OGH 8Ob118/11b

OGH8Ob118/11b22.11.2011

Der Oberste Gerichtshof hat als Revisionsrekursgericht durch den Senatspräsidenten des Obersten Gerichtshofs Dr. Spenling als Vorsitzenden sowie den Hofrat Hon.-Prof. Dr. Kuras, die Hofrätin Dr. Tarmann-Prentner und die Hofräte Mag. Ziegelbauer und Dr. Brenn als weitere Richter in der Insolvenzsache Schuldnerin I*****gmbH, *****, vertreten durch Dr. Wolfgang A. Schwarz, Rechtsanwalt in Wien, Masseverwalter Mag. Daniel Lampersberger, Rechtsanwalt in Wien, wegen Insolvenzeröffnung, über den außerordentlichen Revisionsrekurs des Antragstellers Dr. Georg Kahlig, Rechtsanwalt in Wien, als Masseverwalter im Konkursverfahren über das Vermögen der A***** Gesellschaft mbH, *****, gegen den Beschluss des Oberlandesgerichts Wien vom 11. Oktober 2011, GZ 28 R 201/11a-7, den

Beschluss

gefasst:

 

Spruch:

Der außerordentliche Revisionsrekurs wird gemäß § 526 Abs 2 ZPO mangels der Voraussetzungen des § 528 Abs 1 ZPO zurückgewiesen (§ 528a iVm § 510 Abs 3 ZPO iVm § 252 IO).

Begründung

Rechtliche Beurteilung

1. Nach Rechtsprechung und Lehre liegt Zahlungsunfähigkeit iSd § 66 IO vor, wenn der Schuldner mangels bereiter Zahlungsmittel nicht in der Lage ist, seine fälligen Schulden zu bezahlen und er sich die erforderlichen Zahlungsmittel voraussichtlich auch nicht alsbald verschaffen kann (vgl RIS-Justiz RS0064528; Dellinger in Konecny/Schubert, Insolvenzgesetze § 66 KO Rz 5 mwN).

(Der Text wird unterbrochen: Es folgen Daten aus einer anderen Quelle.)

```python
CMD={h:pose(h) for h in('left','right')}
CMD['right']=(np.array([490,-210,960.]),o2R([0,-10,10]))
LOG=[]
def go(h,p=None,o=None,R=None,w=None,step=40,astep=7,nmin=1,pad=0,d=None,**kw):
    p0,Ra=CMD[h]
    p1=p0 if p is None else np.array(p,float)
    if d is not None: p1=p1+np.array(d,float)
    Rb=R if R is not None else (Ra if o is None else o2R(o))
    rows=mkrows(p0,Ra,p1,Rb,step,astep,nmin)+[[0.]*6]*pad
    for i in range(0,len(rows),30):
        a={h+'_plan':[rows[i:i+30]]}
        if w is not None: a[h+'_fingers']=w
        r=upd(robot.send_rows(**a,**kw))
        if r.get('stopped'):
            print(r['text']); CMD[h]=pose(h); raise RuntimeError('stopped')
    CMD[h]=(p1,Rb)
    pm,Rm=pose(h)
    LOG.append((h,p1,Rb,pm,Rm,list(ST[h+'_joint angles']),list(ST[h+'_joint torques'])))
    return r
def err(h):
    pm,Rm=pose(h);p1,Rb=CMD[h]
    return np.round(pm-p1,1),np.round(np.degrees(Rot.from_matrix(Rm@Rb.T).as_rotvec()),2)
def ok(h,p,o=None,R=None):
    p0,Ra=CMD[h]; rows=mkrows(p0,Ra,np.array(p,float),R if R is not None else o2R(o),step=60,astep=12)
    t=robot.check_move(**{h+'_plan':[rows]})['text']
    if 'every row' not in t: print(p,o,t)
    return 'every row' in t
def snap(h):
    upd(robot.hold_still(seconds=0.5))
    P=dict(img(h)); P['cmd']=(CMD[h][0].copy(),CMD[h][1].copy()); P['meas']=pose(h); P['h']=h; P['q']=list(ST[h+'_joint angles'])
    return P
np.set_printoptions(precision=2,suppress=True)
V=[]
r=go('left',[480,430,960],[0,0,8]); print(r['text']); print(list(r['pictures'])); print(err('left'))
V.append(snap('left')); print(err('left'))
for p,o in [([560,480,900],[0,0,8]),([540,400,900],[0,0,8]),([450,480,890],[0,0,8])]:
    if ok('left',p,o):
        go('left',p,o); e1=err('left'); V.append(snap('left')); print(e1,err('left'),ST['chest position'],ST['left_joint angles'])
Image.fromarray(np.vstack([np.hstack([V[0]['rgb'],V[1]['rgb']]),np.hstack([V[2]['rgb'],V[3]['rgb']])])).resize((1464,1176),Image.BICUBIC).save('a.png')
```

Nach der Entscheidung 3 Ob 99/10w ist Zahlungsunfähigkeit gegeben, wenn der Schuldner mehr als 5 % aller fälligen Schulden nicht begleichen kann. Ob nur Zahlungsstockung vorliegt, richtet sich danach, ob der objektive Zustand der Zahlungsunfähigkeit voraussichtlich einen Dauerzustand bildet oder dieser nur kurzfristiger Natur ist. Ohne Hinzutreten besonderer Umstände, also im Durchschnittsfall, ist von einer Frist von drei Monaten auszugehen, bis zu deren Ablauf die Zahlungsstockung behoben sein muss. Eine längere Frist, höchstens etwa fünf Monate, setzt voraus, dass mit an Sicherheit grenzender Wahrscheinlichkeit mit der Beseitigung der Liquiditätsschwäche zu rechnen ist.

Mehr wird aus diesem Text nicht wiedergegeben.